O eleitor precisa atentar para estes detalhes. E buscar saber, de seus representantes, em todos os níveis, as suas propostas e como poderão viabilizá-las. Chega de promessas vazias ou mentiras deslavadas. O fenômeno Enéas repetido no último pleito com o palhaço Tiririca também é um dos motes utilizados nesta campanha, com candidatos como o hoje deputado federal pelo PR e muitos outros, que esperam surpreender pelo humor e arrebanhar um caminhão de votos. Opta-se por um humor rasteiro, com candidatos como Bin Laden, Clark Krente (este do Rio de Janeiro) e outros mais, que usam a bizarrice para conseguir quatro anos na Câmara dos Deputados ou na Assembleia Legislativa. Mas, cadê propostas, planos e alternativas? Nada.
 
O horário eleitoral ainda é usado para escamotear a verdade, apresentando resultados inexistentes.
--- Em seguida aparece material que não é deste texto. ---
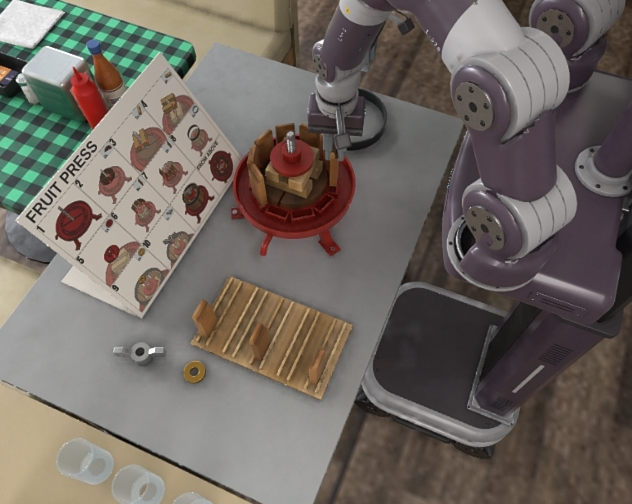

Dilma Rousseff (PT), por exemplo, é mostrada pelo partido como dona de casa, leitora contumaz e conhecedora profunda dos problemas do País. Diz que a economia brasileira cresce alucinadamente, está em uma fase de pleno emprego, ao contrário do resto do mundo. Vivemos hoje uma situação de pré-recessão, com a economia batendo recordes negativos, o setor produtivo vendo suas receitas caírem e o desemprego se tornando a grande dor de cabeça para os brasileiros. Aécio Neves (PSDB) também aparece na propaganda como tendo sido causador de uma revolução quando governador de Minas Gerais, quando se sabe que não foi nada disso. Em relação ao pleito para a Presidência, só há uma propaganda publicitária com cada um querendo vender seu peixe da melhor maneira. Ainda não temos candidatos. Temos produtos. E o eleitor precisa ficar bem atento a isso e cobrar.